LABUHANBATU – Sebanyak 62 proyek di lingkungan Dinas Pekerjaan Umum dan Penataan Ruang (PUPR) Kabupaten Labuhanbatu Tahun Anggaran 2025 menjadi perhatian publik.
Proyek tersebut diberitakan tidak melalui proses core drilling, namun pembayaran kegiatan disebut telah direalisasikan.
Dilansir dari salah satu Media Online edisi 3 Maret 2026, puluhan paket pekerjaan itu disebut berjalan tanpa uji pengeboran tanah sebagai dasar perencanaan teknis konstruksi.
Padahal, tahapan tersebut umum digunakan untuk mengetahui kondisi struktur tanah sebelum pembangunan fisik dimulai.
Dalam laporannya, media tersebut menuliskan:
“Sebanyak 62 proyek PUPR Labuhanbatu TA 2025 tanpa core drilling namun sudah dibayarkan.”
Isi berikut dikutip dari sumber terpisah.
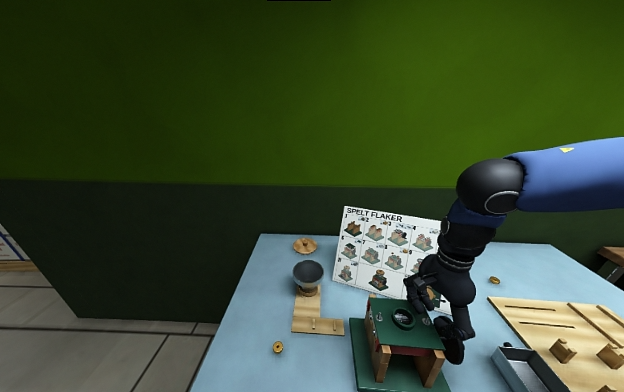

Ketiadaan pengujian teknis ini memunculkan pertanyaan mengenai standar operasional yang diterapkan.
Core drilling berfungsi memastikan daya dukung tanah sehingga konstruksi memiliki ketahanan jangka panjang.
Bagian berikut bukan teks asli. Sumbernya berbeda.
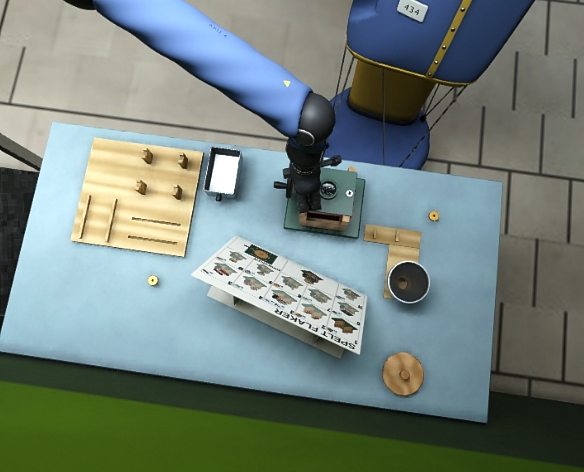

Media itu juga menegaskan pentingnya tahapan tersebut dalam perencanaan proyek.
“Core drilling merupakan tahapan penting dalam perencanaan konstruksi guna memastikan kondisi tanah sebelum pekerjaan dilaksanakan,” sebagaimana dilansir dalam pemberitaan tersebut.
Hal ini ditanggapi Rivai P Tambunan dari Komisi 3 Anggota DPRD Kabupaten Labuhanbatu kepada awak media, Senin (23/2/2026) menyampaikan bahwa sangat disayangkan sebanyak 62 Proyek Dinas PUPR Kabupaten Labuhanbatu dengan anggaran APBD Milyaran rupiah tanpa memiliki laboratorium uji mutu dan kelayakan Core Driling.
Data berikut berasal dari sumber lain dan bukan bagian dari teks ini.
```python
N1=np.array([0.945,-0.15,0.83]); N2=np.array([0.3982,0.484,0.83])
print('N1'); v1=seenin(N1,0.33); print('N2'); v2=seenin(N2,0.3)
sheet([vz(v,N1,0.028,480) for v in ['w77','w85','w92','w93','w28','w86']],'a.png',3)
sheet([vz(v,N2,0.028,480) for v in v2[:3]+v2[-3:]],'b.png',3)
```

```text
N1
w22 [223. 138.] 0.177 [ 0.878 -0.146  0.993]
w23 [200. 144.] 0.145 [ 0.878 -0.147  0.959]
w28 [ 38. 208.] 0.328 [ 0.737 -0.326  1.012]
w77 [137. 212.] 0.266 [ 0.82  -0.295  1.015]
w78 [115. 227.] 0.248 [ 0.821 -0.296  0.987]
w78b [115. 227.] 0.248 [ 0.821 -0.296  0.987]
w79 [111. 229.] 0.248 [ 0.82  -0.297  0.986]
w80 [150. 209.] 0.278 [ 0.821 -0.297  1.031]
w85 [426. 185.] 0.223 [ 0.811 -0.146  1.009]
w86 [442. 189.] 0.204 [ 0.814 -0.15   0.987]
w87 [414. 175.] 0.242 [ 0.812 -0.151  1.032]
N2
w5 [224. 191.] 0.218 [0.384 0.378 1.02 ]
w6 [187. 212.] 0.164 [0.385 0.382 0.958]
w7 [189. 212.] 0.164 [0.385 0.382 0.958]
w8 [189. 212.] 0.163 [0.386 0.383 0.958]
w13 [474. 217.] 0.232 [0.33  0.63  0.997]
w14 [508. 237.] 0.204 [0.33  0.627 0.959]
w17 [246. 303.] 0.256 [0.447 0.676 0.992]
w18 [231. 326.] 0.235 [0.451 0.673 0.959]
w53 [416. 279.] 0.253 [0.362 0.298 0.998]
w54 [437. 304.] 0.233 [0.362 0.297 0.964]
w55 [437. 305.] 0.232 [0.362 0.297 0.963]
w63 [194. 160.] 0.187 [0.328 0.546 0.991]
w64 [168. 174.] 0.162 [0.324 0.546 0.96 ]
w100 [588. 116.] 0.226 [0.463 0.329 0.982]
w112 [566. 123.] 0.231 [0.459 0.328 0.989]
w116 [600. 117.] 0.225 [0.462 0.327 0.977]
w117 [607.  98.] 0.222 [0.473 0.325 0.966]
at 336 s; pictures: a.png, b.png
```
“Nanti kita konfirmasi dengan Kadisnya dan kita tindaklanjuti bang, Ini sangat disayangkan kepada Kadis PUPR telah menyalahi aturan yang berlaku pada 62 Proyek tersebut, ini jadi temuan, kan buat malu Bupati Labuhanbatu dengan visi misi nya”, terang Rivai.
Kejadian ini catatan kita sebagai anggota DPRD sebagai fungsi di pengawasan. Dalam hal ini, Bupati Labuhanbatu segera mengevaluasi bawahannya, tegasnya.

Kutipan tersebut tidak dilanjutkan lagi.